Thus it was day after day, always the same, relentlessly the same, undeviating monotony. Martin always praised Jeannette, her mother praised her, even the neighbors praised her. Alice wrote loving messages of deep gratitude. She responded to the general approval, delighted in the applause. The thought that she was proving herself equal to this unfamiliar rôle, that she was doing her job efficiently, comforted and inspired her. Revelling in her righteous duty, she threw herself passionately into its perfect execution. She gave it all her energy, thought and time. She told her husband and mother with much emphasis that Etta and Ralph were far better behaved now than they ever had been with their own father and mother.

“It’s routine, I tell you,” she would say. “Children respond to routine and this business of deviating from a strict schedule is demoralizing. A little firmness is all that is necessary in making children good. They really are very adaptable. I confess I was surprised. They learn so quickly! The minute Etta and Ralph saw when they first came that I wouldn’t stand for any foolishness, they were as meek as lambs.... I declare! Alice is so soft and easy-going with them, I hate to think of their being spoilt when they go back.”

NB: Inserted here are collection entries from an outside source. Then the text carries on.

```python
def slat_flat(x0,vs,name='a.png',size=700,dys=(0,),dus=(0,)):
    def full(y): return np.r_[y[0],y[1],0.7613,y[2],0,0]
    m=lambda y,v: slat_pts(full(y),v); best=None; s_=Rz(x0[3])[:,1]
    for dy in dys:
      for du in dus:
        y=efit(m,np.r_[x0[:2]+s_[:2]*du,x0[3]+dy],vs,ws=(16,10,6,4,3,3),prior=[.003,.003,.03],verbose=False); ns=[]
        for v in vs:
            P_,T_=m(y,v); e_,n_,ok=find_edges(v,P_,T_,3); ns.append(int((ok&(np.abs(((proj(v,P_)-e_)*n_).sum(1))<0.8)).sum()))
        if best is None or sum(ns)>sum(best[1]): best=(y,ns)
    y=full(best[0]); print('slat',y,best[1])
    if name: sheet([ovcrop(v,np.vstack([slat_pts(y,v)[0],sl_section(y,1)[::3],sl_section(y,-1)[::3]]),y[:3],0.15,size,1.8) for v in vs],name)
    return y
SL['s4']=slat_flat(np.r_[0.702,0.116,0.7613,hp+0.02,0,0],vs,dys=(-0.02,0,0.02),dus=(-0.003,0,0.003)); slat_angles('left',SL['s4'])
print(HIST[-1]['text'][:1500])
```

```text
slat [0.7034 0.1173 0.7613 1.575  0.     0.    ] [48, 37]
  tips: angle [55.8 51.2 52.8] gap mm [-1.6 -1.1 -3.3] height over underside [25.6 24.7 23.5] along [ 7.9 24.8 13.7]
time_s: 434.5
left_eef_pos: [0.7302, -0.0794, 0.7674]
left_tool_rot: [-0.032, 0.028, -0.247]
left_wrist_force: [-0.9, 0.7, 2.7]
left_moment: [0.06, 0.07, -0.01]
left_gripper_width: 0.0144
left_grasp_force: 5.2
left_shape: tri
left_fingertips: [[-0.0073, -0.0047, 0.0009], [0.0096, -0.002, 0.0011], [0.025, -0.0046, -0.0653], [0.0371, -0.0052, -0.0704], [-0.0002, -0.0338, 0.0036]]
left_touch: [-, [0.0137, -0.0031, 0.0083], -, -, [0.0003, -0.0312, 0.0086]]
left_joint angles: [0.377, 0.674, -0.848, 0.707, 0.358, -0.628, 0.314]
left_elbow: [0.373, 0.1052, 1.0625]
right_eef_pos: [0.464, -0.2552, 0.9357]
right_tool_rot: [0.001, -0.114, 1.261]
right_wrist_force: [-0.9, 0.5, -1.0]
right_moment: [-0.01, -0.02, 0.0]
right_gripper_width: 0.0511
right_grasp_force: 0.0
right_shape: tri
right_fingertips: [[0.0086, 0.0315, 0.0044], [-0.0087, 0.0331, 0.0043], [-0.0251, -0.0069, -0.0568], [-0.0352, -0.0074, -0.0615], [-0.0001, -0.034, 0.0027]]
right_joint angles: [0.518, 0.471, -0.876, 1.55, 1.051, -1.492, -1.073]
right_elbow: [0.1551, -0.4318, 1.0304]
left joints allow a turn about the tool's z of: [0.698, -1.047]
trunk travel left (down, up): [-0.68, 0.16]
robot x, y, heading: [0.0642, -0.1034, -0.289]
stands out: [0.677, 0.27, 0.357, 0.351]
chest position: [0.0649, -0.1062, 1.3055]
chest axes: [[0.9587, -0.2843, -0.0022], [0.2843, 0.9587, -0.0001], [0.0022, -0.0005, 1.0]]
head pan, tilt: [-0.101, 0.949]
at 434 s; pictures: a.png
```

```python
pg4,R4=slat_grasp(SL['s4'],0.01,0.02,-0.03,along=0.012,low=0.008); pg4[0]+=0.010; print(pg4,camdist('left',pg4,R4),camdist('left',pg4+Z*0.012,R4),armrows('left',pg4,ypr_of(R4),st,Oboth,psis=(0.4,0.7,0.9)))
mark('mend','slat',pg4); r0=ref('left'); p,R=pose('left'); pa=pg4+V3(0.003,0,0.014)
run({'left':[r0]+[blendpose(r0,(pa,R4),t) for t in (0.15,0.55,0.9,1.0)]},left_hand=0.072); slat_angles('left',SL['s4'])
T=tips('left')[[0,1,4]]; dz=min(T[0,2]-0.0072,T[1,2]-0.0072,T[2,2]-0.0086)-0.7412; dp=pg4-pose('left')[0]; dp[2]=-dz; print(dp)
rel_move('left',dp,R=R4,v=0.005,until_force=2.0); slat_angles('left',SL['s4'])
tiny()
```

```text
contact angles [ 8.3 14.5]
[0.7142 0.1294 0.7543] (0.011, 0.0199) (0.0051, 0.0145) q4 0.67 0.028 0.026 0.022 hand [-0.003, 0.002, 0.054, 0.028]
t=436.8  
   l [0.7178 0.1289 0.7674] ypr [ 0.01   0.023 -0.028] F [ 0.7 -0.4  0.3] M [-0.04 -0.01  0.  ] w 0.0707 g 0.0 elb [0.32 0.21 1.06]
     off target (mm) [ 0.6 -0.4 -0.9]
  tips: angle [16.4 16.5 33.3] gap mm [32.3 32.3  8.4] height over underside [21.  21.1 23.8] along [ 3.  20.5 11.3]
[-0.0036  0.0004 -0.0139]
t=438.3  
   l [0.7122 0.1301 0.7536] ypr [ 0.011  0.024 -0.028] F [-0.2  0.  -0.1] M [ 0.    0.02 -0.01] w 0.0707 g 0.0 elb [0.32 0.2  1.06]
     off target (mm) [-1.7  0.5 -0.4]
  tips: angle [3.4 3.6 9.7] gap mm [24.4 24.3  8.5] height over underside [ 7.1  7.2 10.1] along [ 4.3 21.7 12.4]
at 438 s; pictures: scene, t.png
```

It was another surprise to Jeannette to discover how little the presence of the children in the house disturbed Martin. She had thought he would grow restless after a time and that they would be certain to annoy him. She had been sure he would soon object to ties which would chain her to the house. Martin loved children—loved them particularly well for a man, perhaps—but he was often unreasonable where her time and movements were concerned, and had always rebelled at restraint. Now he mildly accepted the new element in their lives without protest and as time passed continued amiable. If she could not go out with him or accept an invitation, he did not reproach or even urge her, but praised her for her devotion, and often stayed at home to keep her company. Saturday nights, however, when the “gang” gathered at the Yacht Club, he went off to join them, but since the children were with her, Jeannette did not mind being alone in the house.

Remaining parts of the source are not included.